Goal: Support multiple PHP versions and improve stack flexibility.

  • [ ] Install and manage multiple PHP versions
  • [ ] Per-site PHP version selection
  • [ ] PHP-FPM pool management
  • [ ] Safe switching between PHP versions
  • [ ] PHP configuration templates (php.ini, extensions)
  • [ ] CLI and Web UI parity for PHP management
  • [ ] Clear conflict detection between PHP runtimes

Phase 2 — Web Server Choice (Beta)

Goal: Allow users to choose their preferred web server without lock-in.

  • [ ] Nginx support (PHP-FPM)
  • [ ] Apache support (MPM + PHP-FPM)
  • [ ] Web server selection at install time
  • [ ] Safe migration between web servers (manual, explicit)
  • [ ] Per-site virtual host management
  • [ ] TLS integration across all supported web servers
  • [ ] Log viewing for all web servers

Phase 3 — Database Engine Expansion (Beta)

Goal: Support multiple database engines with the same transparent approach.

  • [ ] MySQL support (Oracle MySQL)
  • [ ] PostgreSQL support
  • [ ] Database engine selection at install time
  • [ ] Per-site database assignment
  • [ ] User and permission management per engine
  • [ ] Backup and restore per database engine
  • [ ] Clear visibility into database configs and paths

Phase 4 — Production Readiness & Safety (RC)
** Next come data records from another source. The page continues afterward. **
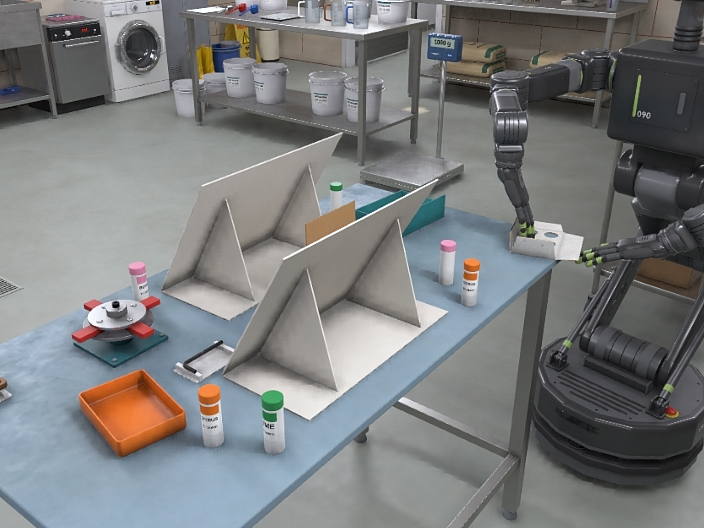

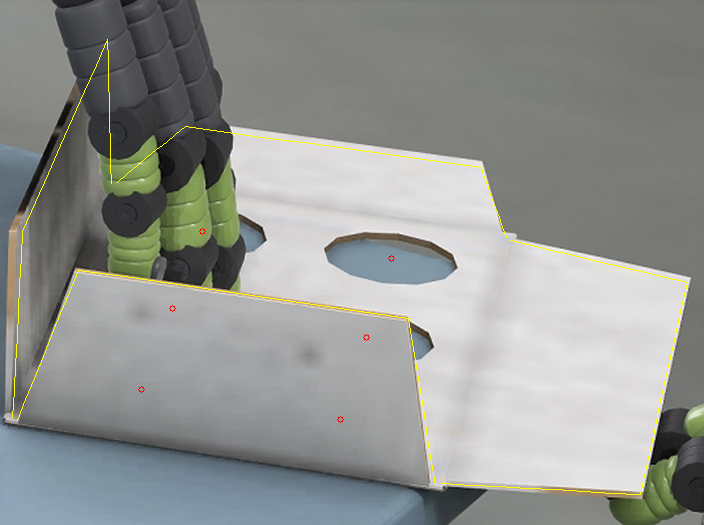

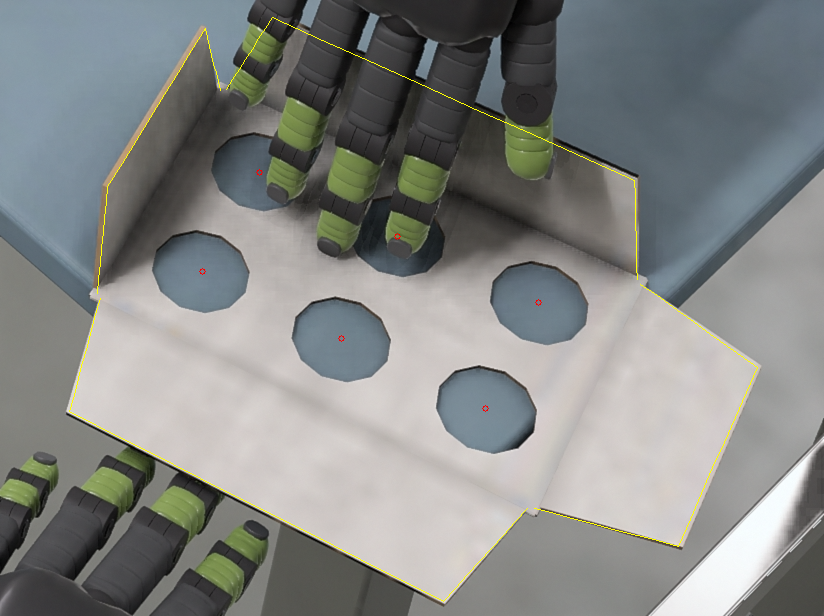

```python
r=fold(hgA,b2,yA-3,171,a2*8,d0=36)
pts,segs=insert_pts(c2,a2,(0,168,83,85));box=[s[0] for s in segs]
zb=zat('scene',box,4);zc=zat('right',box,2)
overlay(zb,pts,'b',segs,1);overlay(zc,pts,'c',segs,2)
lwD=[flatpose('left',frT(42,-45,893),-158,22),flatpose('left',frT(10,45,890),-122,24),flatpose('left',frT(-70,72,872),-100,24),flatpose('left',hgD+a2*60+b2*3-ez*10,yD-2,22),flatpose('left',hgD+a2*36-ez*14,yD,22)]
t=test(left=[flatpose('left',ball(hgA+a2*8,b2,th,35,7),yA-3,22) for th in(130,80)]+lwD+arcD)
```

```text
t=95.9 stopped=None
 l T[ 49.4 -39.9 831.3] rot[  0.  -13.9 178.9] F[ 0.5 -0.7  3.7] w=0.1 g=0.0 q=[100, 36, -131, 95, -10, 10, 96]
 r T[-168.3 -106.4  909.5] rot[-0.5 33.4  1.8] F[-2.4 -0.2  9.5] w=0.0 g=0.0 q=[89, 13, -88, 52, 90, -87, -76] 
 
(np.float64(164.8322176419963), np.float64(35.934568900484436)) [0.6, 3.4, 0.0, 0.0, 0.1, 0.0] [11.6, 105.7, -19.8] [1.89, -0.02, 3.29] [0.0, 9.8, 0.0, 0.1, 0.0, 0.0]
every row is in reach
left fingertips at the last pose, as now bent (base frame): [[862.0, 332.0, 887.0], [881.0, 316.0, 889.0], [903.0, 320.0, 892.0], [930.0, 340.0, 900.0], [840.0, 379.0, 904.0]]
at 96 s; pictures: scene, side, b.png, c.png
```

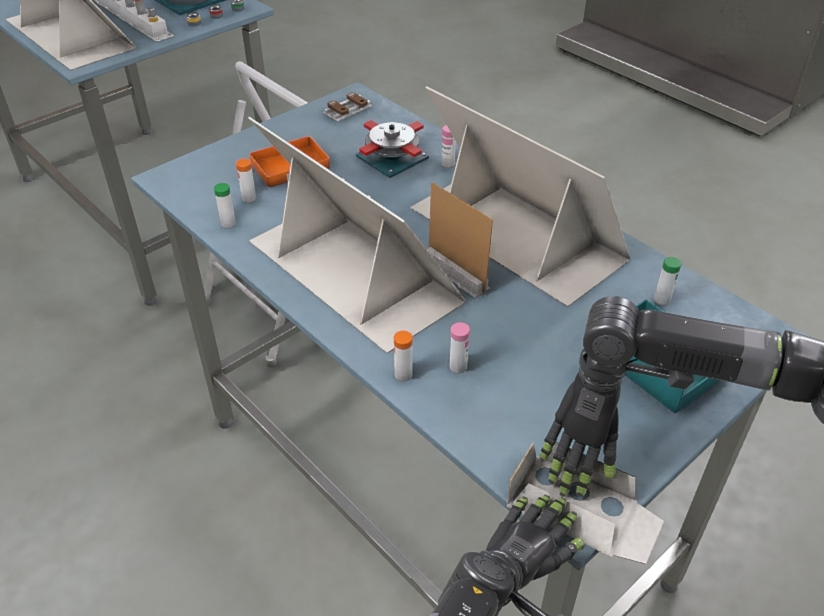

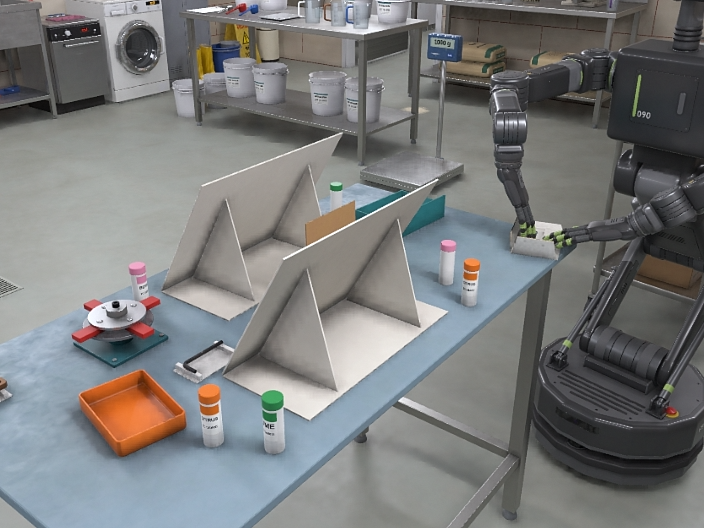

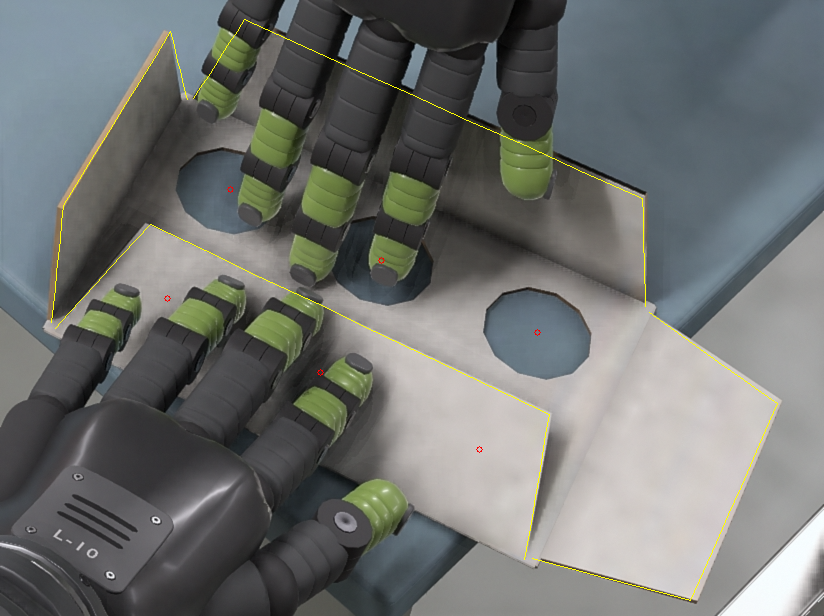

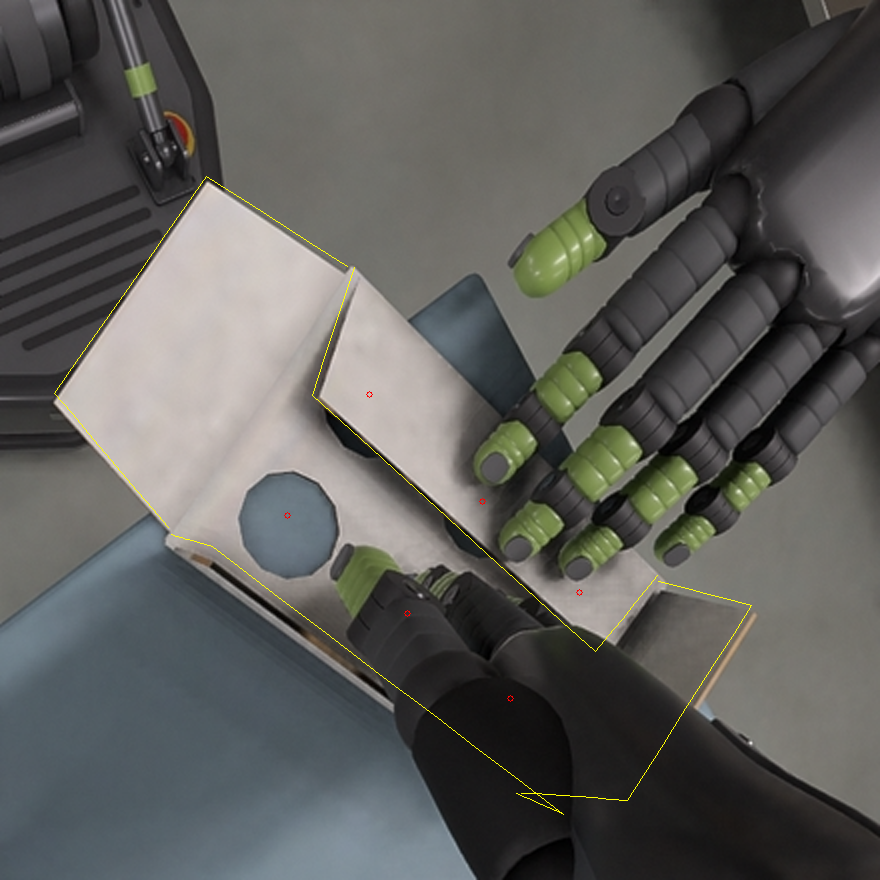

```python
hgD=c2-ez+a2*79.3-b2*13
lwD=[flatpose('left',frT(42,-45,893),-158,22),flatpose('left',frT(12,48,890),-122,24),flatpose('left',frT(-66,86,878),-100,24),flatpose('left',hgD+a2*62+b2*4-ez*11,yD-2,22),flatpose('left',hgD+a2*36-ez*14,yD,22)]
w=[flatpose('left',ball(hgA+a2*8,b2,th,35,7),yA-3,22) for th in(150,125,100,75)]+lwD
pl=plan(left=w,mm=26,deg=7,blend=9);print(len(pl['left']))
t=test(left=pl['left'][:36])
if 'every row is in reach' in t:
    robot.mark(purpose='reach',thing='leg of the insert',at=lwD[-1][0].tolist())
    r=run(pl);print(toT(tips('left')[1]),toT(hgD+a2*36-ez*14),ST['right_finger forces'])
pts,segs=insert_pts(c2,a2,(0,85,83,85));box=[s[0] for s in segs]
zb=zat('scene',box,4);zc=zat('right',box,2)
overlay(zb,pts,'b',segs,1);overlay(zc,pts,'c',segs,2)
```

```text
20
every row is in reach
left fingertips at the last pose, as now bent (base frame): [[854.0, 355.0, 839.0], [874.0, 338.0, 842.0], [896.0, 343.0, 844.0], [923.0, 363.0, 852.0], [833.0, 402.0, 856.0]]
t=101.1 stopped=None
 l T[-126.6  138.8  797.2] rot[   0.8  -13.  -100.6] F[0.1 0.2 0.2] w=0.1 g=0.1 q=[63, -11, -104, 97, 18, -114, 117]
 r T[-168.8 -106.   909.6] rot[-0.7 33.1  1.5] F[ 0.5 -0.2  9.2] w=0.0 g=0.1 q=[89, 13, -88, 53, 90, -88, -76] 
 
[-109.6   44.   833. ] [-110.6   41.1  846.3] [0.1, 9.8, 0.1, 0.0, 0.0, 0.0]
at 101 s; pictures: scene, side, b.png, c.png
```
Goal: Make KiwiPanel safe and predictable for long-running servers.

  • [ ] Non-destructive configuration validation
  • [ ] Pre-change checks and warnings
  • [ ] Configuration diff preview before applying changes
  • [ ] Rollback for failed operations
  • [ ] Versioned config snapshots
  • [ ] Read-only / audit mode
  • [ ] Upgrade safety checks

Phase 5 — Developer & Ops Experience

Goal: Improve daily workflows for developers and sysadmins.

  • [ ] Full CLI ↔ Web UI parity
  • [ ] Scriptable output (JSON, machine-readable)
  • [ ] Environment diagnostics and health checks
  • [ ] Resource limits per site (CPU / RAM)
  • [ ] Filesystem quotas
  • [ ] Backup scheduling and retention policies
  • [ ] Borg backup

Phase 6 — Extensibility & Ecosystem

Goal: Grow the ecosystem without becoming bloated.

  • [ ] Plugin / module system (sandboxed)
  • [ ] Hook system for install and lifecycle events
  • [ ] External monitoring integration (Prometheus-compatible)
  • [ ] WordPress Toolkit
  • [ ] Optional notification channels (Telegram, email)
  • [ ] Remote backup targets (object storage, S3-compatible)

Explicit Design Rules

To keep KiwiPanel focused, the following rules apply:

  • No forced stacks or vendors
  • No hidden background services
  • No silent configuration changes
  • No proprietary formats
  • No one-click actions without visibility

Philosophy Going Forward

KiwiPanel prioritizes:

  • Predictability over convenience
  • Visibility over abstraction
  • Standard Linux tools over custom orchestration

If a feature cannot be explained clearly or mapped directly to system behavior, it does not belong in KiwiPanel.